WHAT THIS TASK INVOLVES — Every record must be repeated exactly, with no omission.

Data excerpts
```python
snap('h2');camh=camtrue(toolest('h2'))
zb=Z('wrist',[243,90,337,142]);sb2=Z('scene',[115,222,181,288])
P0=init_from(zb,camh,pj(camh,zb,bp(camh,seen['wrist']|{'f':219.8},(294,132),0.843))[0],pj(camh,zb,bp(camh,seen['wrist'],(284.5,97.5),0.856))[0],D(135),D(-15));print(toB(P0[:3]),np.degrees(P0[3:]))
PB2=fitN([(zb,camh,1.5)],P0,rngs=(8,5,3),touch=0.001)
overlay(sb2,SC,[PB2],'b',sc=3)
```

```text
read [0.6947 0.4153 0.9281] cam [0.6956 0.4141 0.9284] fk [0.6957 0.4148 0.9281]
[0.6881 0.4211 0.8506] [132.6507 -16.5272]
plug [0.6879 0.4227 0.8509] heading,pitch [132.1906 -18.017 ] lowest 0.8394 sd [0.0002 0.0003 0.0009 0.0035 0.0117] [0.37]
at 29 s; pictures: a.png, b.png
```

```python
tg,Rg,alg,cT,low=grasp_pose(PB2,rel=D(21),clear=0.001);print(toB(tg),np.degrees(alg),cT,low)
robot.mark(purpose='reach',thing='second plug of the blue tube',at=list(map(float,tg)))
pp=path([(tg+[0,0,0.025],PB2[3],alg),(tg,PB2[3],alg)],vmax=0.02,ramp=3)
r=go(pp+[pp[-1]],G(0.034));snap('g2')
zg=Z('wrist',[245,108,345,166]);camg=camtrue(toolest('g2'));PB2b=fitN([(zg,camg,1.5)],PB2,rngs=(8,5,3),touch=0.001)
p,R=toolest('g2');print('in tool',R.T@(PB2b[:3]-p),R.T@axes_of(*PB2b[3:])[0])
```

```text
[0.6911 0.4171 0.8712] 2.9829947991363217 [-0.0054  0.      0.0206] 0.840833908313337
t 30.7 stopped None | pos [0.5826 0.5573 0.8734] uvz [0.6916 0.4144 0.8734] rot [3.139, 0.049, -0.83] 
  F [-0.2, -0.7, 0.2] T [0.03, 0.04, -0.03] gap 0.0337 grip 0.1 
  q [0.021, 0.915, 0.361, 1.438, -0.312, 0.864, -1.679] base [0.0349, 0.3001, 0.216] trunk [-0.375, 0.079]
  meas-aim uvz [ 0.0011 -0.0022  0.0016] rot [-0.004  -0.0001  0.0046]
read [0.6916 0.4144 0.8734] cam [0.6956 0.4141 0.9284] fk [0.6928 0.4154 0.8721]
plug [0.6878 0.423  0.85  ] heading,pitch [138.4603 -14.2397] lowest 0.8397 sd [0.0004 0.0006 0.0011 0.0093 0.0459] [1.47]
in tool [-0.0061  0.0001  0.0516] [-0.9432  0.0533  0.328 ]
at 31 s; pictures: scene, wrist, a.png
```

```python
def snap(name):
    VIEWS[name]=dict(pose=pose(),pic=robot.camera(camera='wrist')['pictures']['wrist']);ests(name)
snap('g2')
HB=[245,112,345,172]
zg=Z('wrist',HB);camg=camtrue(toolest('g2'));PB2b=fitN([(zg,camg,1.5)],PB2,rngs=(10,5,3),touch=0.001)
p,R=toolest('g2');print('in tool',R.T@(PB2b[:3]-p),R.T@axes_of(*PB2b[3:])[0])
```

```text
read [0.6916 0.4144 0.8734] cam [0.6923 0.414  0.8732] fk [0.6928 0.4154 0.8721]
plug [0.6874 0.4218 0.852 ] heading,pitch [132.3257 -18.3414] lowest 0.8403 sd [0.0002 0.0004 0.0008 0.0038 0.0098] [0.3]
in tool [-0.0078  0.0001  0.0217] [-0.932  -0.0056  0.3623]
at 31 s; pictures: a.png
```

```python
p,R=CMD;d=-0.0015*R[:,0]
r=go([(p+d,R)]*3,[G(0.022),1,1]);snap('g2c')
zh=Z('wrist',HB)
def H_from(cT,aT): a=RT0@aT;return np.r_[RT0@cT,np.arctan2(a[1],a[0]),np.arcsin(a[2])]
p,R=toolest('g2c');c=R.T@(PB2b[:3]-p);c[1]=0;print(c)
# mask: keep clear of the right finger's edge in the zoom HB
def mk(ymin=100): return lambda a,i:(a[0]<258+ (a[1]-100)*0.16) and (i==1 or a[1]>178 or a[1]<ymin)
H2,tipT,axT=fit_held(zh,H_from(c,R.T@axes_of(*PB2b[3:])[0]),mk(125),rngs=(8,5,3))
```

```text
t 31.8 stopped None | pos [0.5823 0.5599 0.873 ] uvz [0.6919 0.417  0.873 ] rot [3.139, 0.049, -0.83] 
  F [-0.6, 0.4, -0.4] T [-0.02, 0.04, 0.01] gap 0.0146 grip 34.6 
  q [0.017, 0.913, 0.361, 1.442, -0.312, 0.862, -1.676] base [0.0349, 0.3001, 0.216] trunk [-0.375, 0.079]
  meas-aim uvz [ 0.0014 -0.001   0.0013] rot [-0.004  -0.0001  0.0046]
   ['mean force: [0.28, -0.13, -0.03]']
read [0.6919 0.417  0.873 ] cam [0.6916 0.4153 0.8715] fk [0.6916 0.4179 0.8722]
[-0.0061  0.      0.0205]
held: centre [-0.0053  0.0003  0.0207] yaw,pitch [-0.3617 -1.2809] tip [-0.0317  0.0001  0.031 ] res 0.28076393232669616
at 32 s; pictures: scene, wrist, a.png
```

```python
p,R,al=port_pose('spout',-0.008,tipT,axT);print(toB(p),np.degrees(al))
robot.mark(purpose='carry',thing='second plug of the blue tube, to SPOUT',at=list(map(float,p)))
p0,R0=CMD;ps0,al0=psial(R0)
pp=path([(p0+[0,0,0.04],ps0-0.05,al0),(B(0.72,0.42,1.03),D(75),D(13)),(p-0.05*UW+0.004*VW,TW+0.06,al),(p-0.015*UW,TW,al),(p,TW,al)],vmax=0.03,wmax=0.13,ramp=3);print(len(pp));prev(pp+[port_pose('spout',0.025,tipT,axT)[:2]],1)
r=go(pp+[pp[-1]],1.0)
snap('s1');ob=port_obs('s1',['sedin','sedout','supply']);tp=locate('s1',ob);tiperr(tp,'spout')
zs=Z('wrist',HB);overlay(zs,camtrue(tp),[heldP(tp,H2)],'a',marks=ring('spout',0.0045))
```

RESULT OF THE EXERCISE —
```python
snap('h2');camh=camtrue(toolest('h2'))
zb=Z('wrist',[243,90,337,142]);sb2=Z('scene',[115,222,181,288])
P0=init_from(zb,camh,pj(camh,zb,bp(camh,seen['wrist']|{'f':219.8},(294,132),0.843))[0],pj(camh,zb,bp(camh,seen['wrist'],(284.5,97.5),0.856))[0],D(135),D(-15));print(toB(P0[:3]),np.degrees(P0[3:]))
PB2=fitN([(zb,camh,1.5)],P0,rngs=(8,5,3),touch=0.001)
overlay(sb2,SC,[PB2],'b',sc=3)
```

```text
read [0.6947 0.4153 0.9281] cam [0.6956 0.4141 0.9284] fk [0.6957 0.4148 0.9281]
[0.6881 0.4211 0.8506] [132.6507 -16.5272]
plug [0.6879 0.4227 0.8509] heading,pitch [132.1906 -18.017 ] lowest 0.8394 sd [0.0002 0.0003 0.0009 0.0035 0.0117] [0.37]
at 29 s; pictures: a.png, b.png
```

```python
tg,Rg,alg,cT,low=grasp_pose(PB2,rel=D(21),clear=0.001);print(toB(tg),np.degrees(alg),cT,low)
robot.mark(purpose='reach',thing='second plug of the blue tube',at=list(map(float,tg)))
pp=path([(tg+[0,0,0.025],PB2[3],alg),(tg,PB2[3],alg)],vmax=0.02,ramp=3)
r=go(pp+[pp[-1]],G(0.034));snap('g2')
zg=Z('wrist',[245,108,345,166]);camg=camtrue(toolest('g2'));PB2b=fitN([(zg,camg,1.5)],PB2,rngs=(8,5,3),touch=0.001)
p,R=toolest('g2');print('in tool',R.T@(PB2b[:3]-p),R.T@axes_of(*PB2b[3:])[0])
```

```text
[0.6911 0.4171 0.8712] 2.9829947991363217 [-0.0054  0.      0.0206] 0.840833908313337
t 30.7 stopped None | pos [0.5826 0.5573 0.8734] uvz [0.6916 0.4144 0.8734] rot [3.139, 0.049, -0.83] 
  F [-0.2, -0.7, 0.2] T [0.03, 0.04, -0.03] gap 0.0337 grip 0.1 
  q [0.021, 0.915, 0.361, 1.438, -0.312, 0.864, -1.679] base [0.0349, 0.3001, 0.216] trunk [-0.375, 0.079]
  meas-aim uvz [ 0.0011 -0.0022  0.0016] rot [-0.004  -0.0001  0.0046]
read [0.6916 0.4144 0.8734] cam [0.6956 0.4141 0.9284] fk [0.6928 0.4154 0.8721]
plug [0.6878 0.423  0.85  ] heading,pitch [138.4603 -14.2397] lowest 0.8397 sd [0.0004 0.0006 0.0011 0.0093 0.0459] [1.47]
in tool [-0.0061  0.0001  0.0516] [-0.9432  0.0533  0.328 ]
at 31 s; pictures: scene, wrist, a.png
```

```python
def snap(name):
    VIEWS[name]=dict(pose=pose(),pic=robot.camera(camera='wrist')['pictures']['wrist']);ests(name)
snap('g2')
HB=[245,112,345,172]
zg=Z('wrist',HB);camg=camtrue(toolest('g2'));PB2b=fitN([(zg,camg,1.5)],PB2,rngs=(10,5,3),touch=0.001)
p,R=toolest('g2');print('in tool',R.T@(PB2b[:3]-p),R.T@axes_of(*PB2b[3:])[0])
```

```text
read [0.6916 0.4144 0.8734] cam [0.6923 0.414  0.8732] fk [0.6928 0.4154 0.8721]
plug [0.6874 0.4218 0.852 ] heading,pitch [132.3257 -18.3414] lowest 0.8403 sd [0.0002 0.0004 0.0008 0.0038 0.0098] [0.3]
in tool [-0.0078  0.0001  0.0217] [-0.932  -0.0056  0.3623]
at 31 s; pictures: a.png
```

```python
p,R=CMD;d=-0.0015*R[:,0]
r=go([(p+d,R)]*3,[G(0.022),1,1]);snap('g2c')
zh=Z('wrist',HB)
def H_from(cT,aT): a=RT0@aT;return np.r_[RT0@cT,np.arctan2(a[1],a[0]),np.arcsin(a[2])]
p,R=toolest('g2c');c=R.T@(PB2b[:3]-p);c[1]=0;print(c)
# mask: keep clear of the right finger's edge in the zoom HB
def mk(ymin=100): return lambda a,i:(a[0]<258+ (a[1]-100)*0.16) and (i==1 or a[1]>178 or a[1]<ymin)
H2,tipT,axT=fit_held(zh,H_from(c,R.T@axes_of(*PB2b[3:])[0]),mk(125),rngs=(8,5,3))
```

```text
t 31.8 stopped None | pos [0.5823 0.5599 0.873 ] uvz [0.6919 0.417  0.873 ] rot [3.139, 0.049, -0.83] 
  F [-0.6, 0.4, -0.4] T [-0.02, 0.04, 0.01] gap 0.0146 grip 34.6 
  q [0.017, 0.913, 0.361, 1.442, -0.312, 0.862, -1.676] base [0.0349, 0.3001, 0.216] trunk [-0.375, 0.079]
  meas-aim uvz [ 0.0014 -0.001   0.0013] rot [-0.004  -0.0001  0.0046]
   ['mean force: [0.28, -0.13, -0.03]']
read [0.6919 0.417  0.873 ] cam [0.6916 0.4153 0.8715] fk [0.6916 0.4179 0.8722]
[-0.0061  0.      0.0205]
held: centre [-0.0053  0.0003  0.0207] yaw,pitch [-0.3617 -1.2809] tip [-0.0317  0.0001  0.031 ] res 0.28076393232669616
at 32 s; pictures: scene, wrist, a.png
```

```python
p,R,al=port_pose('spout',-0.008,tipT,axT);print(toB(p),np.degrees(al))
robot.mark(purpose='carry',thing='second plug of the blue tube, to SPOUT',at=list(map(float,p)))
p0,R0=CMD;ps0,al0=psial(R0)
pp=path([(p0+[0,0,0.04],ps0-0.05,al0),(B(0.72,0.42,1.03),D(75),D(13)),(p-0.05*UW+0.004*VW,TW+0.06,al),(p-0.015*UW,TW,al),(p,TW,al)],vmax=0.03,wmax=0.13,ramp=3);print(len(pp));prev(pp+[port_pose('spout',0.025,tipT,axT)[:2]],1)
r=go(pp+[pp[-1]],1.0)
snap('s1');ob=port_obs('s1',['sedin','sedout','supply']);tp=locate('s1',ob);tiperr(tp,'spout')
zs=Z('wrist',HB);overlay(zs,camtrue(tp),[heldP(tp,H2)],'a',marks=ring('spout',0.0045))
```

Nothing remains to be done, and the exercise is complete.